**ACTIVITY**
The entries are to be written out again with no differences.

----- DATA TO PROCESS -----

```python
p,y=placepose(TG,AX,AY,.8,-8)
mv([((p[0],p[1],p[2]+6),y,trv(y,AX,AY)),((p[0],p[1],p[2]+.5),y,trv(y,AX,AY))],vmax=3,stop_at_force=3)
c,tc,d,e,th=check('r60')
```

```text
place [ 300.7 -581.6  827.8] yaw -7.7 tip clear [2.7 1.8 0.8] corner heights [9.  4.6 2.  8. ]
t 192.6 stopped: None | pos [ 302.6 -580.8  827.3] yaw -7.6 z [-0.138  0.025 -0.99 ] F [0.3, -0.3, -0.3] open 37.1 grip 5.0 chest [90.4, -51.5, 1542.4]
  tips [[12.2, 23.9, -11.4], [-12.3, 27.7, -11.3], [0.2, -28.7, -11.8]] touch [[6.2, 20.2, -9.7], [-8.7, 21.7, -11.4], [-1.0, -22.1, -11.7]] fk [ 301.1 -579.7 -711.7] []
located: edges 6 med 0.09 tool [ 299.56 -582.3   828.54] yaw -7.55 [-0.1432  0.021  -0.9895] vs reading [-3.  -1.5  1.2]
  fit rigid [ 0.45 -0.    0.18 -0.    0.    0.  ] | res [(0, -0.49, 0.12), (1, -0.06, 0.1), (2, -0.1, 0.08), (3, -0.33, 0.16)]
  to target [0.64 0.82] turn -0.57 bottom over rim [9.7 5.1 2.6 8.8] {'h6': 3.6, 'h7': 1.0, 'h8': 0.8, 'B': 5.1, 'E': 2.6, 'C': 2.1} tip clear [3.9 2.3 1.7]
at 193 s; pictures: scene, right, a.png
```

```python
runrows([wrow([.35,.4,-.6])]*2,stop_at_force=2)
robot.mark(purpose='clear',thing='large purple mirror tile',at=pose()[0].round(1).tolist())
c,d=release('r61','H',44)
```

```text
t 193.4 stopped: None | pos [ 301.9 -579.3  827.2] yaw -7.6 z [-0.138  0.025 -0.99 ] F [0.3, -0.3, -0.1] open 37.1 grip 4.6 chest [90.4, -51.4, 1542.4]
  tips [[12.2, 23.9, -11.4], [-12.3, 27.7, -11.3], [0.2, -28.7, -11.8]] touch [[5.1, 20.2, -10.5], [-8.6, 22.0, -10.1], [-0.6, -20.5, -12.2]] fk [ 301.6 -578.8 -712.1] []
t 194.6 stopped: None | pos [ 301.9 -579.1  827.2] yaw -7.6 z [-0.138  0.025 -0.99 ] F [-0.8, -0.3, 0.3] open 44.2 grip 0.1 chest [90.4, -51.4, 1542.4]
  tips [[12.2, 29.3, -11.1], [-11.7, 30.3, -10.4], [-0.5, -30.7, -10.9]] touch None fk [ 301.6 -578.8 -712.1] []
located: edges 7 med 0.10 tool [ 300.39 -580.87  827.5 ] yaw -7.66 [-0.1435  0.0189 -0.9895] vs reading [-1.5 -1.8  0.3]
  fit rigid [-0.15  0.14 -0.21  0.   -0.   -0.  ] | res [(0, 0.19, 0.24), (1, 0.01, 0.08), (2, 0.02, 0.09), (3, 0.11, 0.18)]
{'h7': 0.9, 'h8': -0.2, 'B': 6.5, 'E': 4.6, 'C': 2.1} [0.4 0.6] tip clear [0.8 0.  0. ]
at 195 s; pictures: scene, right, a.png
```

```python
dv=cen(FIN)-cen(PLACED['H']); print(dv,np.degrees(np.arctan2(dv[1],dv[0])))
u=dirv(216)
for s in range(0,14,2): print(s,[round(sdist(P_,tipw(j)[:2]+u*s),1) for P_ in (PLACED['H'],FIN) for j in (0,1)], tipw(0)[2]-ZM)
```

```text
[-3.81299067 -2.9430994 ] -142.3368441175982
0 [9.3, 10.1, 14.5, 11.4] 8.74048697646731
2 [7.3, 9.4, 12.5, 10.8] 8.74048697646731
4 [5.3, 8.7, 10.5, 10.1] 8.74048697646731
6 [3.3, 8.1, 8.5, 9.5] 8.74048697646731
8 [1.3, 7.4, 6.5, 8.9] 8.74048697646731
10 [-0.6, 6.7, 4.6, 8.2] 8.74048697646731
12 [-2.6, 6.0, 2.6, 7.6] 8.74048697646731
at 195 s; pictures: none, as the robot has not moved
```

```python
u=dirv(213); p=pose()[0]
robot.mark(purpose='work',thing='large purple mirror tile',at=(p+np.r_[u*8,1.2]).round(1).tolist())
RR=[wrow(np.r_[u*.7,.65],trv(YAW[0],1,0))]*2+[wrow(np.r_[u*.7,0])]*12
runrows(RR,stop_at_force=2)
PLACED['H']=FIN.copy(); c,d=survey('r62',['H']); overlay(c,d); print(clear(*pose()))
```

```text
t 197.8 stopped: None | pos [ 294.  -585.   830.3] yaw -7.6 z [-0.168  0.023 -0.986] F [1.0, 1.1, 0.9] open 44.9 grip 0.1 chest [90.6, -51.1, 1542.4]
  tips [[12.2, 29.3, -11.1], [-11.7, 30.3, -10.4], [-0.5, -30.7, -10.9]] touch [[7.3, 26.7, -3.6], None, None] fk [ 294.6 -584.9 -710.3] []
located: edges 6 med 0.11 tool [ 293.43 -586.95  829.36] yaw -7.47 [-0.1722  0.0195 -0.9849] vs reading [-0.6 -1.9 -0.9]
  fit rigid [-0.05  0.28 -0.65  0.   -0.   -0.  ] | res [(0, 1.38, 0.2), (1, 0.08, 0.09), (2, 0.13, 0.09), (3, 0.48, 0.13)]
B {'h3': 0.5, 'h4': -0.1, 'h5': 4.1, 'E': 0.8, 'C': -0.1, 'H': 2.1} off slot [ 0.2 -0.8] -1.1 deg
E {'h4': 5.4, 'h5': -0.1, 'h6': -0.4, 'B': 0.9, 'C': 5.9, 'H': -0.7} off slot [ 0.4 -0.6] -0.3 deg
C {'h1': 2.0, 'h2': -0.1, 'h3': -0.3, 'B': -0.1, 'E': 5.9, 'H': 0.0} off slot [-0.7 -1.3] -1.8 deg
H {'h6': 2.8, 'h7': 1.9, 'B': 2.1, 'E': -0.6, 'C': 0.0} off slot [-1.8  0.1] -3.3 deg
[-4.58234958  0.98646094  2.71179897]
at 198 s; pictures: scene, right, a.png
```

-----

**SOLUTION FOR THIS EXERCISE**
```python
p,y=placepose(TG,AX,AY,.8,-8)
mv([((p[0],p[1],p[2]+6),y,trv(y,AX,AY)),((p[0],p[1],p[2]+.5),y,trv(y,AX,AY))],vmax=3,stop_at_force=3)
c,tc,d,e,th=check('r60')
```

```text
place [ 300.7 -581.6  827.8] yaw -7.7 tip clear [2.7 1.8 0.8] corner heights [9.  4.6 2.  8. ]
t 192.6 stopped: None | pos [ 302.6 -580.8  827.3] yaw -7.6 z [-0.138  0.025 -0.99 ] F [0.3, -0.3, -0.3] open 37.1 grip 5.0 chest [90.4, -51.5, 1542.4]
  tips [[12.2, 23.9, -11.4], [-12.3, 27.7, -11.3], [0.2, -28.7, -11.8]] touch [[6.2, 20.2, -9.7], [-8.7, 21.7, -11.4], [-1.0, -22.1, -11.7]] fk [ 301.1 -579.7 -711.7] []
located: edges 6 med 0.09 tool [ 299.56 -582.3   828.54] yaw -7.55 [-0.1432  0.021  -0.9895] vs reading [-3.  -1.5  1.2]
  fit rigid [ 0.45 -0.    0.18 -0.    0.    0.  ] | res [(0, -0.49, 0.12), (1, -0.06, 0.1), (2, -0.1, 0.08), (3, -0.33, 0.16)]
  to target [0.64 0.82] turn -0.57 bottom over rim [9.7 5.1 2.6 8.8] {'h6': 3.6, 'h7': 1.0, 'h8': 0.8, 'B': 5.1, 'E': 2.6, 'C': 2.1} tip clear [3.9 2.3 1.7]
at 193 s; pictures: scene, right, a.png
```

```python
runrows([wrow([.35,.4,-.6])]*2,stop_at_force=2)
robot.mark(purpose='clear',thing='large purple mirror tile',at=pose()[0].round(1).tolist())
c,d=release('r61','H',44)
```

```text
t 193.4 stopped: None | pos [ 301.9 -579.3  827.2] yaw -7.6 z [-0.138  0.025 -0.99 ] F [0.3, -0.3, -0.1] open 37.1 grip 4.6 chest [90.4, -51.4, 1542.4]
  tips [[12.2, 23.9, -11.4], [-12.3, 27.7, -11.3], [0.2, -28.7, -11.8]] touch [[5.1, 20.2, -10.5], [-8.6, 22.0, -10.1], [-0.6, -20.5, -12.2]] fk [ 301.6 -578.8 -712.1] []
t 194.6 stopped: None | pos [ 301.9 -579.1  827.2] yaw -7.6 z [-0.138  0.025 -0.99 ] F [-0.8, -0.3, 0.3] open 44.2 grip 0.1 chest [90.4, -51.4, 1542.4]
  tips [[12.2, 29.3, -11.1], [-11.7, 30.3, -10.4], [-0.5, -30.7, -10.9]] touch None fk [ 301.6 -578.8 -712.1] []
located: edges 7 med 0.10 tool [ 300.39 -580.87  827.5 ] yaw -7.66 [-0.1435  0.0189 -0.9895] vs reading [-1.5 -1.8  0.3]
  fit rigid [-0.15  0.14 -0.21  0.   -0.   -0.  ] | res [(0, 0.19, 0.24), (1, 0.01, 0.08), (2, 0.02, 0.09), (3, 0.11, 0.18)]
{'h7': 0.9, 'h8': -0.2, 'B': 6.5, 'E': 4.6, 'C': 2.1} [0.4 0.6] tip clear [0.8 0.  0. ]
at 195 s; pictures: scene, right, a.png
```

```python
dv=cen(FIN)-cen(PLACED['H']); print(dv,np.degrees(np.arctan2(dv[1],dv[0])))
u=dirv(216)
for s in range(0,14,2): print(s,[round(sdist(P_,tipw(j)[:2]+u*s),1) for P_ in (PLACED['H'],FIN) for j in (0,1)], tipw(0)[2]-ZM)
```

```text
[-3.81299067 -2.9430994 ] -142.3368441175982
0 [9.3, 10.1, 14.5, 11.4] 8.74048697646731
2 [7.3, 9.4, 12.5, 10.8] 8.74048697646731
4 [5.3, 8.7, 10.5, 10.1] 8.74048697646731
6 [3.3, 8.1, 8.5, 9.5] 8.74048697646731
8 [1.3, 7.4, 6.5, 8.9] 8.74048697646731
10 [-0.6, 6.7, 4.6, 8.2] 8.74048697646731
12 [-2.6, 6.0, 2.6, 7.6] 8.74048697646731
at 195 s; pictures: none, as the robot has not moved
```

```python
u=dirv(213); p=pose()[0]
robot.mark(purpose='work',thing='large purple mirror tile',at=(p+np.r_[u*8,1.2]).round(1).tolist())
RR=[wrow(np.r_[u*.7,.65],trv(YAW[0],1,0))]*2+[wrow(np.r_[u*.7,0])]*12
runrows(RR,stop_at_force=2)
PLACED['H']=FIN.copy(); c,d=survey('r62',['H']); overlay(c,d); print(clear(*pose()))
```

```text
t 197.8 stopped: None | pos [ 294.  -585.   830.3] yaw -7.6 z [-0.168  0.023 -0.986] F [1.0, 1.1, 0.9] open 44.9 grip 0.1 chest [90.6, -51.1, 1542.4]
  tips [[12.2, 29.3, -11.1], [-11.7, 30.3, -10.4], [-0.5, -30.7, -10.9]] touch [[7.3, 26.7, -3.6], None, None] fk [ 294.6 -584.9 -710.3] []
located: edges 6 med 0.11 tool [ 293.43 -586.95  829.36] yaw -7.47 [-0.1722  0.0195 -0.9849] vs reading [-0.6 -1.9 -0.9]
  fit rigid [-0.05  0.28 -0.65  0.   -0.   -0.  ] | res [(0, 1.38, 0.2), (1, 0.08, 0.09), (2, 0.13, 0.09), (3, 0.48, 0.13)]
B {'h3': 0.5, 'h4': -0.1, 'h5': 4.1, 'E': 0.8, 'C': -0.1, 'H': 2.1} off slot [ 0.2 -0.8] -1.1 deg
E {'h4': 5.4, 'h5': -0.1, 'h6': -0.4, 'B': 0.9, 'C': 5.9, 'H': -0.7} off slot [ 0.4 -0.6] -0.3 deg
C {'h1': 2.0, 'h2': -0.1, 'h3': -0.3, 'B': -0.1, 'E': 5.9, 'H': 0.0} off slot [-0.7 -1.3] -1.8 deg
H {'h6': 2.8, 'h7': 1.9, 'B': 2.1, 'E': -0.6, 'C': 0.0} off slot [-1.8  0.1] -3.3 deg
[-4.58234958  0.98646094  2.71179897]
at 198 s; pictures: scene, right, a.png
```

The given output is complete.